Schwäbische Zeitung (Sigmaringen)
Pröbstle stellt in der Alten Schule aus
Die aus Scheer stammende Künstlerin bleibt der Heimat verbundeen.
SIGMARINGEN – Die Gesellschaft für Kunst und Kultur Sigmaringen hat zusammen mit Editha Pröbstle die Ausstellung „Weltenbummler“in der Alten Schule eröffnet. Zur Vernissage kamen zahlreiche Bewunderer und Weggefährten. Ihre kraftvollen, farbintensiven Holzschnitte und Gouachen sowie ihre Eigenerfindungen Klappraden und Kuulus überschreiten schon mal die Zwei- und Dreidimensionalität. Denn an ihre verstellbaren Klappraden darf der Betrachter Hand anlegen und daraus etwas Anderes machen. Großen Applaus bekamen auch die Jungmusikerinnen Sophia Schütz und Sabrina Fink, die mit ihrem Blockflötenspiel die Eröffnung umrahmten.

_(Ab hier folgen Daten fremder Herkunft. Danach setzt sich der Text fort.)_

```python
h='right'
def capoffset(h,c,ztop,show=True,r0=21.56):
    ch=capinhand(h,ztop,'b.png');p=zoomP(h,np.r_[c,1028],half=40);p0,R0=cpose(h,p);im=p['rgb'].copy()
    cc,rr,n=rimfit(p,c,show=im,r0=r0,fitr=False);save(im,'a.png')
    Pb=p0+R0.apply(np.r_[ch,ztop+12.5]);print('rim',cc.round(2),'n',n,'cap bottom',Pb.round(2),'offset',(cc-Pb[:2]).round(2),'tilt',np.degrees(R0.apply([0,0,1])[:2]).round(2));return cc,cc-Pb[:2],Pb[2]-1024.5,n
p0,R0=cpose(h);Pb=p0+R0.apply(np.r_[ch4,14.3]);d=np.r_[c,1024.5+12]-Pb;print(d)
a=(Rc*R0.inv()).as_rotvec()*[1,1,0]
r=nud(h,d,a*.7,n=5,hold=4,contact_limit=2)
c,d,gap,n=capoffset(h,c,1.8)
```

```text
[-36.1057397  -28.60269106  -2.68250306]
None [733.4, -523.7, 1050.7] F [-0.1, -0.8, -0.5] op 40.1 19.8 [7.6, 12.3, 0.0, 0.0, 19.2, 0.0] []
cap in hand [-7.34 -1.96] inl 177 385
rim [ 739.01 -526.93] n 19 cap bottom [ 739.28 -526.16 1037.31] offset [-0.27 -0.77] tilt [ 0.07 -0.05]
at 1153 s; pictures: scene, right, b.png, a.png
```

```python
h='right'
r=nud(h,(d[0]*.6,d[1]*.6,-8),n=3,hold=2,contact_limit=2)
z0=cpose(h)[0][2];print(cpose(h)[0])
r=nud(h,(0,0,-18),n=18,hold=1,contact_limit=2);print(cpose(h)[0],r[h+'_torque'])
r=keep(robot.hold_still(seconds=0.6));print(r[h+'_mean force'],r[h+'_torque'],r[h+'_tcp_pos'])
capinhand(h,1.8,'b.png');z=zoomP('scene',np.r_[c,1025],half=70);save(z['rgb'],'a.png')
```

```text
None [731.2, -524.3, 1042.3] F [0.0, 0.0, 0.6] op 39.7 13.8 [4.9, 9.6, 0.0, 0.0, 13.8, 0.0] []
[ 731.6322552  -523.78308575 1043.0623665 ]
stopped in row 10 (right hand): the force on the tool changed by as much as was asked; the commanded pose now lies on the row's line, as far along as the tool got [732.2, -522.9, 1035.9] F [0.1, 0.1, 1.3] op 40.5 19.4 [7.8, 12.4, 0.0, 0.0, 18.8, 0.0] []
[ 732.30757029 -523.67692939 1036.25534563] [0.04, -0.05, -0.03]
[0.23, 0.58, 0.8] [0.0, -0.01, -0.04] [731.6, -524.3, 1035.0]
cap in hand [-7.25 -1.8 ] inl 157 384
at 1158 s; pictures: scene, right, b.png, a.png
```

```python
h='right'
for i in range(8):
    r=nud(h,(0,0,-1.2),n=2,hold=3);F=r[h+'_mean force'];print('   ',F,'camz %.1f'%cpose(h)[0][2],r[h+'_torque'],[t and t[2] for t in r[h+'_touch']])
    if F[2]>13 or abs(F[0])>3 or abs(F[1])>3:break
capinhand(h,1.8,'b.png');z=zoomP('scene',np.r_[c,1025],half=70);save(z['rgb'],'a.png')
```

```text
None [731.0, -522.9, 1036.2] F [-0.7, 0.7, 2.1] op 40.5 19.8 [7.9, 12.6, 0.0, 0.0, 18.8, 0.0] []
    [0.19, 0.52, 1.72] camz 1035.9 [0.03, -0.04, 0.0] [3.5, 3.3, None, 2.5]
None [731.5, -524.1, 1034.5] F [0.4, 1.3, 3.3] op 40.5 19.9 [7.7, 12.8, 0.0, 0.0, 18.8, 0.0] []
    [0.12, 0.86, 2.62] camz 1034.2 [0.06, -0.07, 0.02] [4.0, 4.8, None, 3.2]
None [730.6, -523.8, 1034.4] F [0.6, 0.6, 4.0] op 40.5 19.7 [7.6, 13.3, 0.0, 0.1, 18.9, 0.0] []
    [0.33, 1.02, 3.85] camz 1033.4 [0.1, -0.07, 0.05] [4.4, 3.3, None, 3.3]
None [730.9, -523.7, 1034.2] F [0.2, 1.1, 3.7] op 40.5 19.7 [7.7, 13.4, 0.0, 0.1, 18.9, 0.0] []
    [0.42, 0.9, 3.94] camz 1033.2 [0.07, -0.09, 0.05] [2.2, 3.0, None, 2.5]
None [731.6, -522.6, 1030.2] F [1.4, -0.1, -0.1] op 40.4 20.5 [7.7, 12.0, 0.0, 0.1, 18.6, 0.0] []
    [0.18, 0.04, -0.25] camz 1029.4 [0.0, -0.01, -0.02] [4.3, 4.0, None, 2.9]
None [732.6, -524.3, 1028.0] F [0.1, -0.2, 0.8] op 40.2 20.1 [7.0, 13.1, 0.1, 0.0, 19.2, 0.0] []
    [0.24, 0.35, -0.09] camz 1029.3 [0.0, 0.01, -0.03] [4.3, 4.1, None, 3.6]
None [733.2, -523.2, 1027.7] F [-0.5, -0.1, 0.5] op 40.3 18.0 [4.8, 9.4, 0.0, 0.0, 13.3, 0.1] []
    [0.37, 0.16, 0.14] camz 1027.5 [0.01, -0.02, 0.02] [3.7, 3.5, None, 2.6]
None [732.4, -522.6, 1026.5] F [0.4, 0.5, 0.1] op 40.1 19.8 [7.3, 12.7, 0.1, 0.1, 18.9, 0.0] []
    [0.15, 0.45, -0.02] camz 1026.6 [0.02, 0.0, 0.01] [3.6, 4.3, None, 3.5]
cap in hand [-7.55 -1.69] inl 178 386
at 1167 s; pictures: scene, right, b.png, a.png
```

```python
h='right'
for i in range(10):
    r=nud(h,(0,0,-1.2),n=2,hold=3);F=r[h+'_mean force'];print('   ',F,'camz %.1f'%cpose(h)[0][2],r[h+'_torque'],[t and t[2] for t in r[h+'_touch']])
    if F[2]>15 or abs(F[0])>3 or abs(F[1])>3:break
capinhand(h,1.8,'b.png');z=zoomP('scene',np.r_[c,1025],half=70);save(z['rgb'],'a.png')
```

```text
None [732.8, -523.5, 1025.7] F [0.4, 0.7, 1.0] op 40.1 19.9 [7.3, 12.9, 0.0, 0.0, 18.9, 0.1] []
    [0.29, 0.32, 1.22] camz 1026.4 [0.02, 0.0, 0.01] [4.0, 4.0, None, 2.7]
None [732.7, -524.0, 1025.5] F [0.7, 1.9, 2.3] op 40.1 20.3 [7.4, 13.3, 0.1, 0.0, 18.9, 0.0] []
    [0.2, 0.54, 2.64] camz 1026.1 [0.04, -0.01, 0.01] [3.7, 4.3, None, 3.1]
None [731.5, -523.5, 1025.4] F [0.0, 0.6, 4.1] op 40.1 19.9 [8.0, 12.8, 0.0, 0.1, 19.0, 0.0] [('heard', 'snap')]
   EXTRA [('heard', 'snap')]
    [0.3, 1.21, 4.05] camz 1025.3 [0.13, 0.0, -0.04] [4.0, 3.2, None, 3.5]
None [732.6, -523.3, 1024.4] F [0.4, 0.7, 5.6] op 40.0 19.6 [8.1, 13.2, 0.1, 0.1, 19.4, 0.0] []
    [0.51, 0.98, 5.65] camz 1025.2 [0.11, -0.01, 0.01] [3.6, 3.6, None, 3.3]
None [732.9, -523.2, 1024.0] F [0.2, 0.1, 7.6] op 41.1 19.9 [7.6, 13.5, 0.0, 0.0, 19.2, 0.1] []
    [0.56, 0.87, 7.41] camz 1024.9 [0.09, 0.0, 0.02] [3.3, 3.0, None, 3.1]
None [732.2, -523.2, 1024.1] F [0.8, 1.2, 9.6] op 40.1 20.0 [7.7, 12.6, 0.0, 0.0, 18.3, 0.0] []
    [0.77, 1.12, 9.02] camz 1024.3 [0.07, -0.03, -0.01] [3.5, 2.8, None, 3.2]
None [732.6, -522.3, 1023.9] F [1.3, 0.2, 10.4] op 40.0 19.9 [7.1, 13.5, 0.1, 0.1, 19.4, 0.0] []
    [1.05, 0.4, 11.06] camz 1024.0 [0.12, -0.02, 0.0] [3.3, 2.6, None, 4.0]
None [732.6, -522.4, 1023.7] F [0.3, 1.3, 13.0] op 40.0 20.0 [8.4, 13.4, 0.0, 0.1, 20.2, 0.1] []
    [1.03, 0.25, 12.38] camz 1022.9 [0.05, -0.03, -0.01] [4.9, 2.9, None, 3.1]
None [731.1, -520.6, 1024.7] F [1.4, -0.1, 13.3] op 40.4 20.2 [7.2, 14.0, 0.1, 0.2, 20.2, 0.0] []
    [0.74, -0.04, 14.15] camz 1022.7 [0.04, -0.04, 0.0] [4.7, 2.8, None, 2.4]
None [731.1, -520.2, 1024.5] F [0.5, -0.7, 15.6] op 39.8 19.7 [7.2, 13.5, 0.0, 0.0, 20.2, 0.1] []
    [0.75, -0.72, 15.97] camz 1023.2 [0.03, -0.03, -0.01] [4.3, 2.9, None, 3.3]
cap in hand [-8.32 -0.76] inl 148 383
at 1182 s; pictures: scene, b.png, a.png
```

Gabriele Hellmeier-Ringwelski freute sich bei ihrer Begrüßung für die Gesellschaft für Kunst und Kultur über die große Resonanz. Die im In- und Ausland anerkannte Künstlerin, die schon viele Jahre in Koblenz lebt, blieb immer ihrem Geburtsort Scheer verbunden. Gleichzeitig geht sie mit ihrer Kunst vielfach über Grenzen. Was das bedeutet, erläutert Kunsthistorikerin Anna Pröbstle bei ihrer Einführung. Die Nichte von Editha Pröbstle durchbrach dabei die übliche Präsentation und sprach frei vor dem Publikum: „Für Editha ist das heute ein ganz großer Tag.“Die letzte große Werkschau in der Region gab es vor zehn Jahren.
Pröbstle studierte an den Kunstakademien Stuttgart und Düsseldorf, unter anderem bei Joseph Beuys, dessen Zeichnungen sie besonders schätzt. Am Anfang ihres Wegs stand der elterliche Bauernhof. Der Holzschnitt war ihr erstes Arbeitsmaterial. Diese „Königsdisziplin innerhalb der Grafik“, so Anna Pröbstle, sei außergewöhnlich und besonders von Kollegen aus Mexiko und Japan hoch anerkannt. Dass sie von einem Bauernhof kommt, sei nur von Vorteil: „Man braucht sehr viel körperliche Kraft, sie hat jedoch schon früh das Feine in ihre Werke gegeben.“Gerade im skulpturalen Bereich sei ihr Schöpfergeist riesig: „So Kunst zu denken, da braucht man echt Mut dazu.“In ihrem künstlerischen Schaffen rückten Grafik und Skulptur immer näher zusammen. In dieser Ausstellung wurden zum ersten Mal die bemalten „Kuulus“ausgestellt, die bewegt werden können. Eindrucksvolle Skulpturen stehen teilweise neben ihren zweidimensionalen Pendants. Ähnlich wie die „Klappraden“sind sie veränderlich. Bei dieser „4. Dimension“ist Anfassen und Versetzen der beweglichen Teile erlaubt. Der Kunstbetrachter gestaltet dann nicht nur im Kopf, sondern auch real mit.
Editha Pröbstle bedankte sich bei den jungen Musikerinnen und ihrer Nichte für die Einführung. Nachdem die rhetorische Frage, ob sie schwäbisch schwätzen dürfe, mit Beifall beantwortet wurde, zeigte sie ihre Verbundenheit zum Ausstellungsort: „Ich komme längst nicht mehr zu allen Ausstellungseröffnungen, aber Sigmaringen lass’ ich mir nicht nehmen.“Im Anschluss ging sie mit den Besuchern durch die Ausstellung und beantwortete viele Fragen.
Da der Weg vom Bauernhof zum Kunststudium und zur erfolgreichen Künstlerin nicht gerade der nächste ist, erfuhren diese, dass sie zunächst – „das habe ich meiner Großmutter versprochen“– nach Handelsschule in Sigmaringen und Wirtschaftsgymnasium in Ebingen Lehrerin geworden ist.
Schon auf der Pädagogischen Hochschule empfahl ihr ein Dozent das Kunststudium. Doch zunächst schloss sie das Studium ab und war in Laiz Lehrerin. Ihre expressiven, einfallswie geistreichen und phantasievollen Kunstwerke erzählen immer wieder von diesem Weg. „Großartig“, findet auch ihr jüngerer Bruder Eugen Pröbstle, der den Hof übernommen hat, die Werkschau: „Sie hat schon immer unglaublich viel Kraft und Energie.“Unbedingt anschauen!